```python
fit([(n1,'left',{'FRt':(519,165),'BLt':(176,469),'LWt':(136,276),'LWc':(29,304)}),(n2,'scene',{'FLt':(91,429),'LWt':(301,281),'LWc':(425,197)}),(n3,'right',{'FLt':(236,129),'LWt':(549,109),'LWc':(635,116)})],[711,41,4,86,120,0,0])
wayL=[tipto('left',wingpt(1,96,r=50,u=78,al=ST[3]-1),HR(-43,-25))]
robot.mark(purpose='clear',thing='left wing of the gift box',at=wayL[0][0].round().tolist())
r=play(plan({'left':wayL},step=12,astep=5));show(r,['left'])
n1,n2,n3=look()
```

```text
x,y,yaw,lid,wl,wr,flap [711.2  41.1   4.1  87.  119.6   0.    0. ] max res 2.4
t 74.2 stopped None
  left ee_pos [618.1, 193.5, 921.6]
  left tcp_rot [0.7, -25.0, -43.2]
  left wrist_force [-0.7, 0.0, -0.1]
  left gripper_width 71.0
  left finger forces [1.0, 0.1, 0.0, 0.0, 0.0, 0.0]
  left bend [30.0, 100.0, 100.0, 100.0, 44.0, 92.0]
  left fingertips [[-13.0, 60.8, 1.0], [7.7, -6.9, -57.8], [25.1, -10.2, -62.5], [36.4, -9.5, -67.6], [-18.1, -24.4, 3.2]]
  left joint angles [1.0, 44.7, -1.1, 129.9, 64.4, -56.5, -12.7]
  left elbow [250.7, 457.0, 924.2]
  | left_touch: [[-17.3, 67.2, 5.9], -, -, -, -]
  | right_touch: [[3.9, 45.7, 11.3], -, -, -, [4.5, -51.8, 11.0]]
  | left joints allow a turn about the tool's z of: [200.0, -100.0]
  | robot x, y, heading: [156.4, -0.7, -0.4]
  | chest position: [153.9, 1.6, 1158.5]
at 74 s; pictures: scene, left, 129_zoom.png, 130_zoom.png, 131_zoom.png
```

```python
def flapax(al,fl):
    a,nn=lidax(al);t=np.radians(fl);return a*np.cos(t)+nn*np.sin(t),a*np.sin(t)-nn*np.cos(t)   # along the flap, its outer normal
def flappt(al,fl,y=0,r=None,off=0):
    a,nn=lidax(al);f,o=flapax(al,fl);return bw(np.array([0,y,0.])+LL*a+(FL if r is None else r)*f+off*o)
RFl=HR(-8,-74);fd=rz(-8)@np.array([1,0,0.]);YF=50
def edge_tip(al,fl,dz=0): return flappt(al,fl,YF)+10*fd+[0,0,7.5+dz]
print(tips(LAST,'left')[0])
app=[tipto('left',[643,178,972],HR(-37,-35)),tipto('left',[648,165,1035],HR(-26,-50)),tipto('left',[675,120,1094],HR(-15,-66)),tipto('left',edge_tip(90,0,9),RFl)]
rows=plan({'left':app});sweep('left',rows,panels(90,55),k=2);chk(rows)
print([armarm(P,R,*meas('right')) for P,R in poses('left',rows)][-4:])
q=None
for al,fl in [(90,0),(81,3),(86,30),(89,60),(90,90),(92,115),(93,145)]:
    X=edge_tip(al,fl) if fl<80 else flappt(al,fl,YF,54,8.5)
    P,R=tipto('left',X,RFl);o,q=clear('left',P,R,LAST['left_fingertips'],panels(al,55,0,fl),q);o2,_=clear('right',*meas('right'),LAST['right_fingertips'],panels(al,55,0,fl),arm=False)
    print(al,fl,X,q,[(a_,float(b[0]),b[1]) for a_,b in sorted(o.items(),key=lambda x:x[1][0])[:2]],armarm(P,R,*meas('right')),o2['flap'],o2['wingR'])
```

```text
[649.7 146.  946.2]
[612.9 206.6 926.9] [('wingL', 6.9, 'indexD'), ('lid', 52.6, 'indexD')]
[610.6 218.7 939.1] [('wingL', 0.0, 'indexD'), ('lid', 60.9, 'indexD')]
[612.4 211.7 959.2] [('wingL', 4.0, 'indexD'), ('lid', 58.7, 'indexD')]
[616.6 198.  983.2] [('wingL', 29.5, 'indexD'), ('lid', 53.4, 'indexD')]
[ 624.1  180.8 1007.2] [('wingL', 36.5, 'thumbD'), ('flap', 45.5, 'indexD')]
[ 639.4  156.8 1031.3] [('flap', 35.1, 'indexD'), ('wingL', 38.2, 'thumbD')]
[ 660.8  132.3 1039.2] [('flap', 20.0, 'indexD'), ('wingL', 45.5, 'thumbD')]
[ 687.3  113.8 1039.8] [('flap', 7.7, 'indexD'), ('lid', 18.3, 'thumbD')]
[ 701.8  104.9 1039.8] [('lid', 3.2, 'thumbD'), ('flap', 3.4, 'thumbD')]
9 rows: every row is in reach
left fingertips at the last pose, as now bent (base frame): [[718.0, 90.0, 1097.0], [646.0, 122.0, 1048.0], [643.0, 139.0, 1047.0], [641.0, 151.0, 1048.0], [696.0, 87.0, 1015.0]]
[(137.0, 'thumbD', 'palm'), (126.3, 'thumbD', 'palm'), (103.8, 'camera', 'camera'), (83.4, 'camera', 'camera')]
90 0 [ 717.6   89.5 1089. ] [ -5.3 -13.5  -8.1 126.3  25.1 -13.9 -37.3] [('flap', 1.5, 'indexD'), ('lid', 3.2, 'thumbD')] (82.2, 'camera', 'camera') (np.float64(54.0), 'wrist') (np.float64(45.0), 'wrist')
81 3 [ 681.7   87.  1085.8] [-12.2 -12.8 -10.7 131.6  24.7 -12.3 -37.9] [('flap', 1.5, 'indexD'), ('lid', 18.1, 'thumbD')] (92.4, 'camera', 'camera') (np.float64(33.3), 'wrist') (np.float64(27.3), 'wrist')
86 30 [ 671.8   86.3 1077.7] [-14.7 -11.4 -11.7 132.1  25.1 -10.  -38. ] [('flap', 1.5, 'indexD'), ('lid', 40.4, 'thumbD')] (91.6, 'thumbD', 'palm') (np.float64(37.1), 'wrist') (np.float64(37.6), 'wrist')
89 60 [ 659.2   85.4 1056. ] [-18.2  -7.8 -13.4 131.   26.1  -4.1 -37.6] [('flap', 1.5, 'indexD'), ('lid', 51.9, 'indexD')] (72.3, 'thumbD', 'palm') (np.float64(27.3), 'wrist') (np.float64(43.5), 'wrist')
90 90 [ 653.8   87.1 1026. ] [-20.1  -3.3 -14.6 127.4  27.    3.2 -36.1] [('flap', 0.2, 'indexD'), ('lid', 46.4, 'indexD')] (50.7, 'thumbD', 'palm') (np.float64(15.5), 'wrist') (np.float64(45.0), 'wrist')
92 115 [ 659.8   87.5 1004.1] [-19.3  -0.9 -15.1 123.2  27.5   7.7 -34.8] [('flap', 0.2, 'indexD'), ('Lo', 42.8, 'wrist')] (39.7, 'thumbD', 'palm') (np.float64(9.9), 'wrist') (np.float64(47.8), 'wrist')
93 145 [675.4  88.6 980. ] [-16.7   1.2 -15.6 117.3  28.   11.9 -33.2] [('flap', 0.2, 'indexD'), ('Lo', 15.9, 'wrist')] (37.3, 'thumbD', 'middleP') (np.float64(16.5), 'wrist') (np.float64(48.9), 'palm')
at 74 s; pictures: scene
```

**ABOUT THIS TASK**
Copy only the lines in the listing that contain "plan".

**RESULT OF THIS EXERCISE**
r=play(plan({'left':wayL},step=12,astep=5));show(r,['left'])
rows=plan({'left':app});sweep('left',rows,panels(90,55),k=2);chk(rows)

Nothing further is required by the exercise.